A la memoria de Nuccio Ordine
Se gradúan los muchachos y muchachas con aire de fiesta y sonidos de reguetón.
El aire se vuelve espeso. El calor es como una tinaja de miel en la que los cuerpos se mueven despacio, a medio gas, adormilados por las exigencias del final de curso.
Los vencejos firman sus rúbricas en el fulgor de la tarde de junio.
El sonido de los aparatos de aire acondicionado se impone sobre el resto de sonidos. A lo lejos, se oye una ambulancia.
Profesores y alumnos, agotados por el esfuerzo de todo un curso, velan armas antes de la batalla final.
Los partidos políticos preparan sus listas para unas elecciones en la que pocos tienen grandes esperanzas.
Un nuevo ritmo, más pausado, se va imponiendo.

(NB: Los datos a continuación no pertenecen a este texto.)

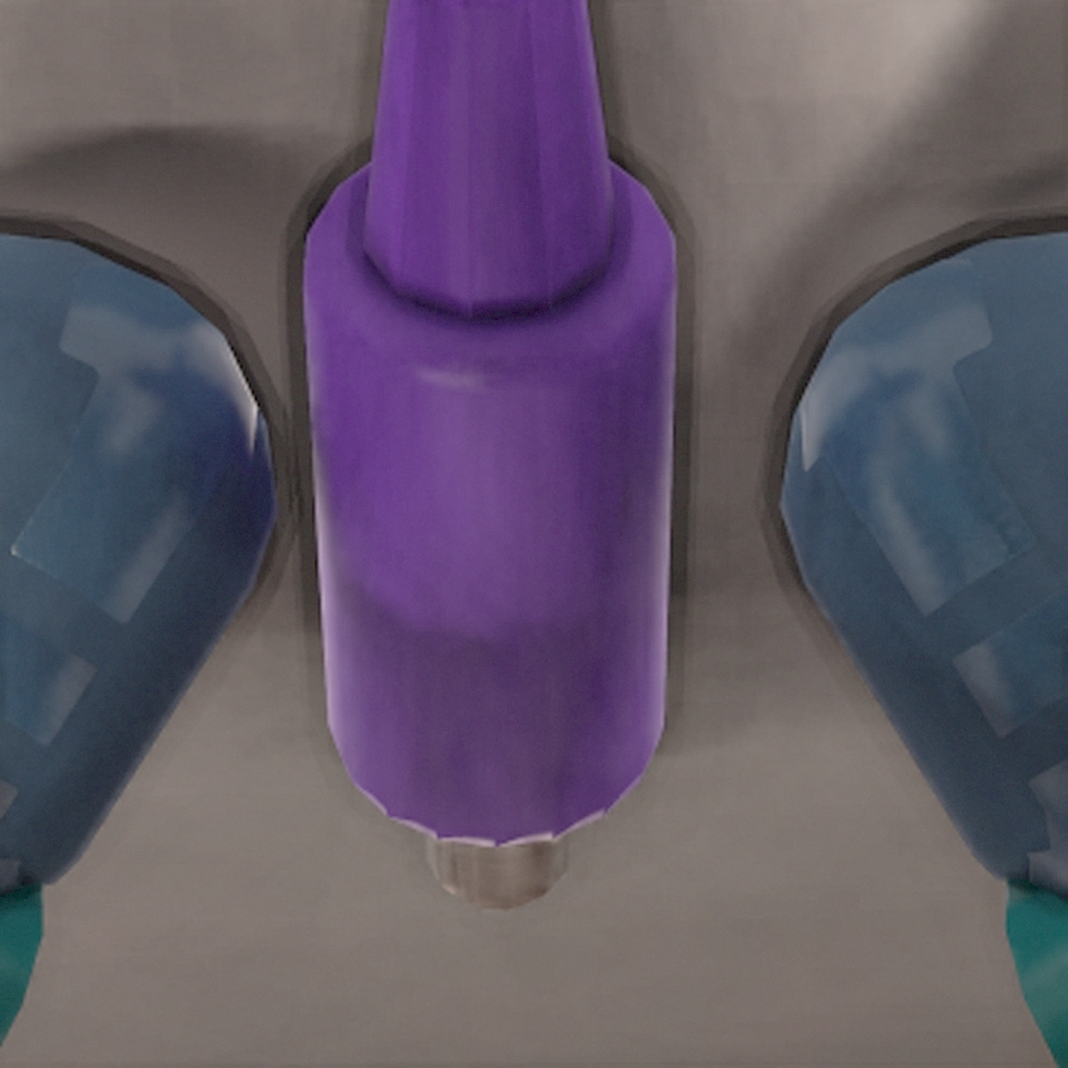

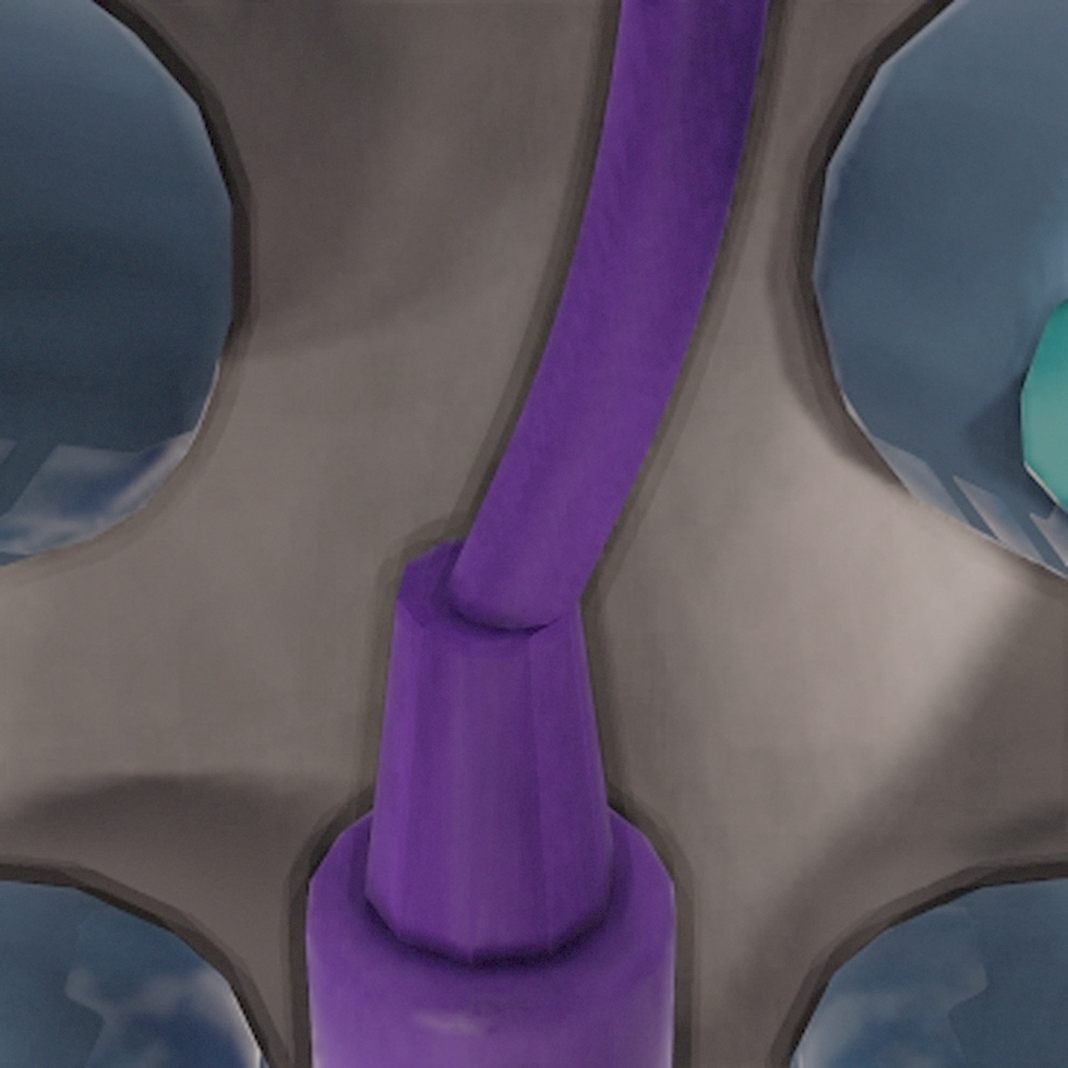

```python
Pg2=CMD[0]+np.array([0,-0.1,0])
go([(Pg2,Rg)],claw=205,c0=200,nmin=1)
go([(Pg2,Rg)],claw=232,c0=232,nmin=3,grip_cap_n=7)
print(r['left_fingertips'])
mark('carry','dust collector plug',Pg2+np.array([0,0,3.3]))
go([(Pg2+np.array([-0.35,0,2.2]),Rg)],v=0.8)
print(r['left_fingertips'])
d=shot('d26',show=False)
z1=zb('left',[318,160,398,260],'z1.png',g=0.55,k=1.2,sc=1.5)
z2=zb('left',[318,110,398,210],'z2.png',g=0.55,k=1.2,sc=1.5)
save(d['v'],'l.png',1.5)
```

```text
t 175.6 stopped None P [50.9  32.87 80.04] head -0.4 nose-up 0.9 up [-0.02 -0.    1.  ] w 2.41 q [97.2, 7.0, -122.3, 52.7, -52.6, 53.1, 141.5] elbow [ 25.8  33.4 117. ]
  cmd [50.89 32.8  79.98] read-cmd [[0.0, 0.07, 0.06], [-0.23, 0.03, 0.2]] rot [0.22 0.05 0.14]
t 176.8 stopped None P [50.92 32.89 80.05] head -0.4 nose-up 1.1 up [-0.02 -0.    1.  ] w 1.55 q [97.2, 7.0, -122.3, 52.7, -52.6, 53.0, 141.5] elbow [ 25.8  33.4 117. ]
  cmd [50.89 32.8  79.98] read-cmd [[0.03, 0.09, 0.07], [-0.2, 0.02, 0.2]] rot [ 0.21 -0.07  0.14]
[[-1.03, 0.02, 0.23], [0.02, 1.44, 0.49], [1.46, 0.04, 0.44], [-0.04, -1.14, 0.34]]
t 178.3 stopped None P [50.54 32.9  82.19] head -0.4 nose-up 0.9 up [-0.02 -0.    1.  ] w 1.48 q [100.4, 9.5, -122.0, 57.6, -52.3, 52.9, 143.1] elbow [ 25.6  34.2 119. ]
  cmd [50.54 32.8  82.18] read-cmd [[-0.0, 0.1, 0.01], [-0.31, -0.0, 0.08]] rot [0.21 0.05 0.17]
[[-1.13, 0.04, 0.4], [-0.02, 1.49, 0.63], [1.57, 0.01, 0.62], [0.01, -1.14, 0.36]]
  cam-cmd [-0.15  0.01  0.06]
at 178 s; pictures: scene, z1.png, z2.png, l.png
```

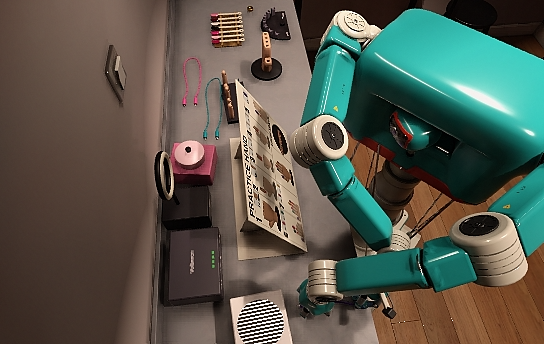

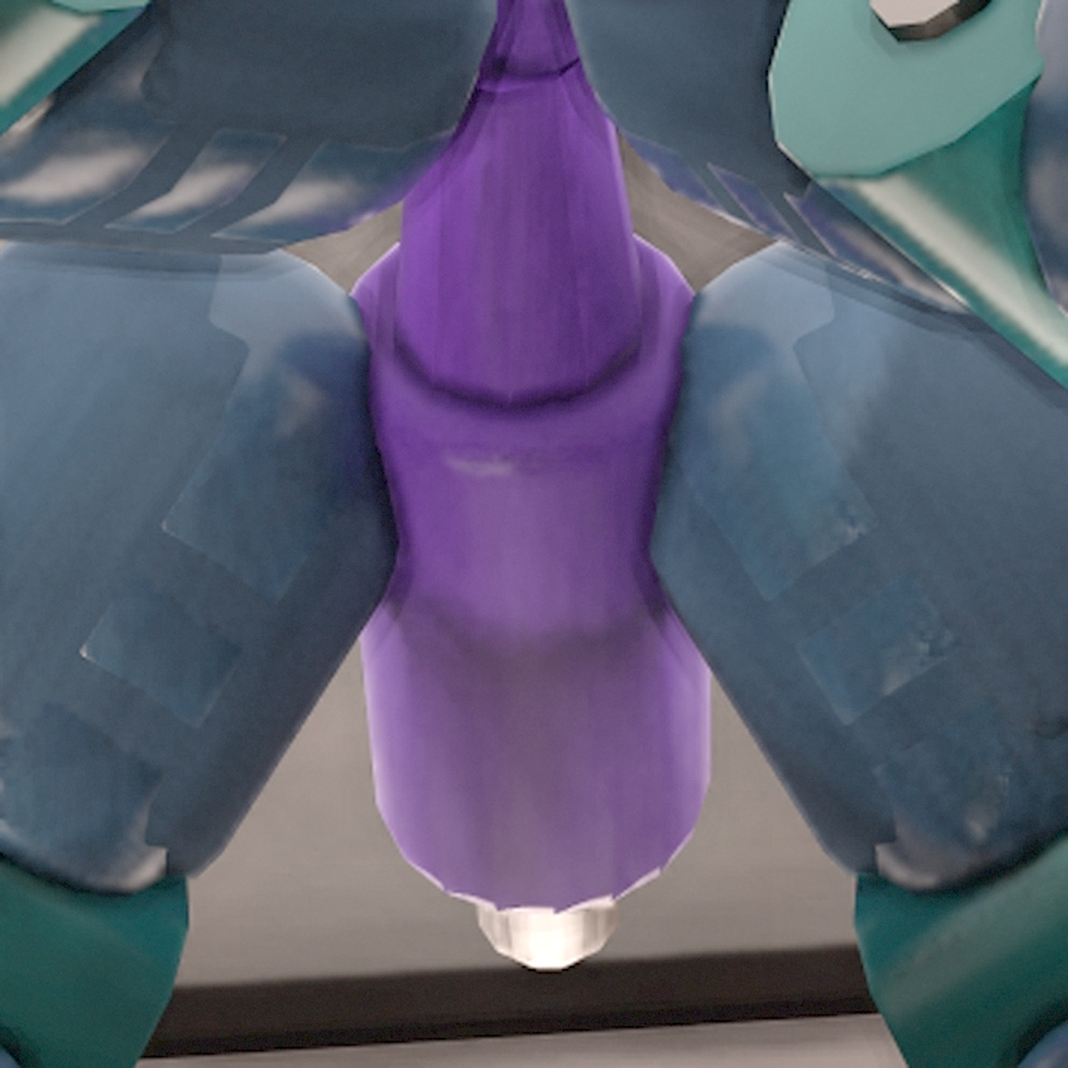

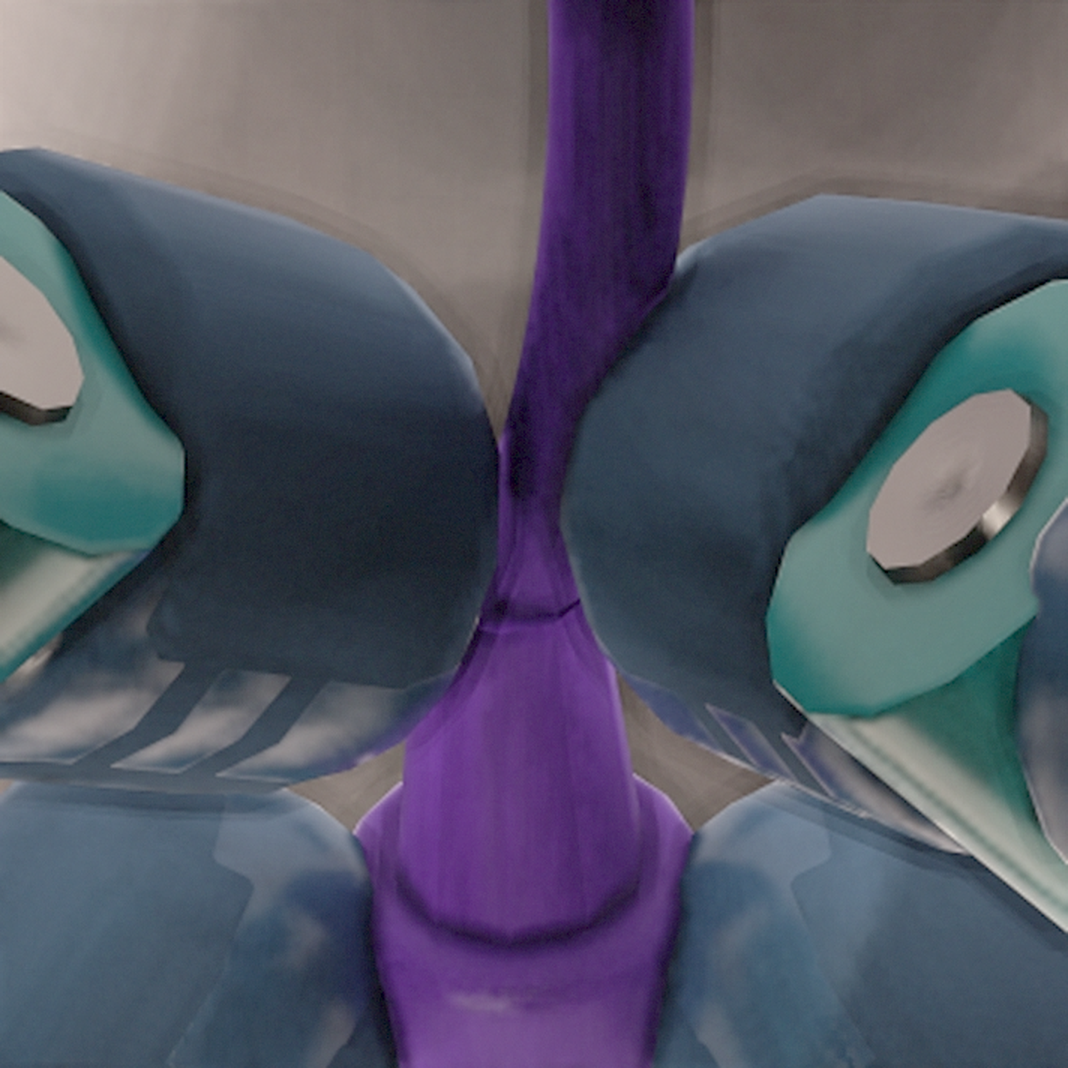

Los grupos de mensajería arden como rescoldos que aún queman, pero sin las llamas de meses pasados.
Los mensajes de las redes sociales se contemplan por inercia, como por costumbre, pero sin un verdadero entusiasmo.
No sé por qué escribo estas líneas. Quizás si lo supiera no las escribiría. Será por el deseo de dejar testimonio de mi paso por este mundo de locos.
En la radio, una noticia se sucede a otra, en un carrusel infinito, aunque algunas llegan más al fondo del alma que otras.
De pronto, el horror… Iban 750 personas en ese barco.
¡750!
¿Cuáles eran sus nombres? ¿De dónde venían? Ya no importa. El mar se los tragó.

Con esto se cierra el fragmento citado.